Tante iniziative a Narni Nella città dell’Anello la Torre dell’orologio e la Loggia degli Scolopi in piazza dei Priori sono illuminate con il colore rosso per testimoniare l’adesione del Comune e della commissione pari opportunità alla Giornata internazionale per l’eliminazione della violenza contro le donne. Con le stesse luci color rosso è stata illuminata la sala ‘Alvinio Misciano’ del teatro comunale Manini, mentre fino al 10 dicembre il Ponte di Augusto si tingerà di arancione per la campagna ‘Orange The World’. Altra iniziativa lanciata dall’assessorato comunale alle politiche sociale e dalla commissione pari opportunità è l’invito ai cittadini ad esporre un telo o un indumento rosso sul balcone o sulla finestra per indicare idealmente lo ‘stop alla violenza contro le donne’. Alle attività commerciali di tutto il territorio comunale è stata invece avanzata la proposta di allestire all’esterno dei locali una sedia vuota con sopra un paio di scarpe rosse ad indicare la mancanza della donna che le indossava, rimasta vittima di femminicidio. Alla Loggia degli Scolopi allestita dalle studentesse del corso universitario dell’Unipg in Scienze per l’Invetsigazione e la sicurezza una particolare mostra vivente dal titolo ‘Com’eri vestita’. Saranno infatti le protagoniste in carne ed ossa di un’esposizione che le vedrà indossare i normali vestiti di tutti i giorni e, in molti casi il pigiama da notte, a testimoniare che le donne uccise o vittime di violenze sono donne di tutti i giorni e che spesso questi atti si consumano fra le mura domestiche. Sempre in Sala Misciano invece vi sarà un’installazione visiva dal titolo ‘Leggo. Scrivo. Parlo. Donna’, in collaborazione con Eco della Stampa.

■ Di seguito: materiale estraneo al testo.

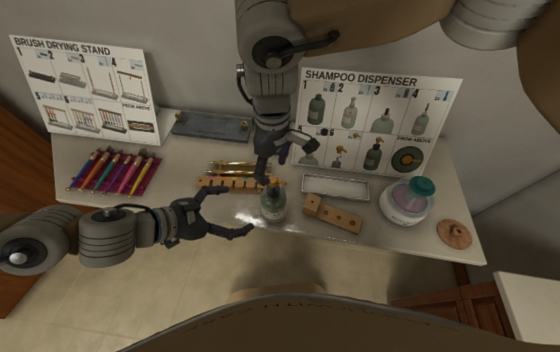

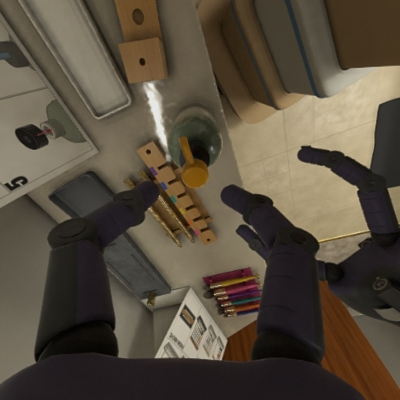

Il caso Corvi Martedì scorso al teatro Manini l’Università delle tre età ha invece organizzato un confronto sulla violenza di genere. Nel corso dell’incontro la presidente della commissione Pari opportunità del Comune, Maria Cristina Angeli, dopo aver ricordato il caso, mai risolto, di Franca Abumen, la giovane donna di 27 anni morta a Narni per femminicidio nel 2012, ha consegnato a Rosa Garofalo la ‘valigia salvamamme e quella salvabebé’. Si tratta di un kit di emergenza contenete tutto ciò che occorre nell’immediato ad una donna, ed eventualmente al suo bambino, nel caso in cui fugga da un marito o da un compagno violento. «Preferiamo – ha detto la Angeli – che si trovi nella sede del Centro anti violenza a disposizione di una donna vittima di violenza domestica che decida di uscire di casa con la propria bambina o il proprio bambino. C’è tutto il necessario per quello che può servire nell’immediatezza di chi fugge senza avere nulla con sé. Ho ricevuto le due valigie grazie al protocollo di intesa firmato dalla commissione con le associazioni Mai più Violenza Infinita e Salvabebe’ Salvamamme. Piccoli gesti – ha sottolineato la Angeli – con la finalità di rafforzare ed allargare la rete dei soggetti impegnati nel contrasto della violenza sulle donne e promuovere campagne di informazione e sensibilizzazione». La presidente ha poi appeso lungo la platea e sul palco del teatro la lunghissima sciarpa di lana iniziata dalle donne di Narni nel 2019 per la giornata contro la violenza di genere.  In questa città il Centro antiviolenza verrà intitolato a Barbara Corvi.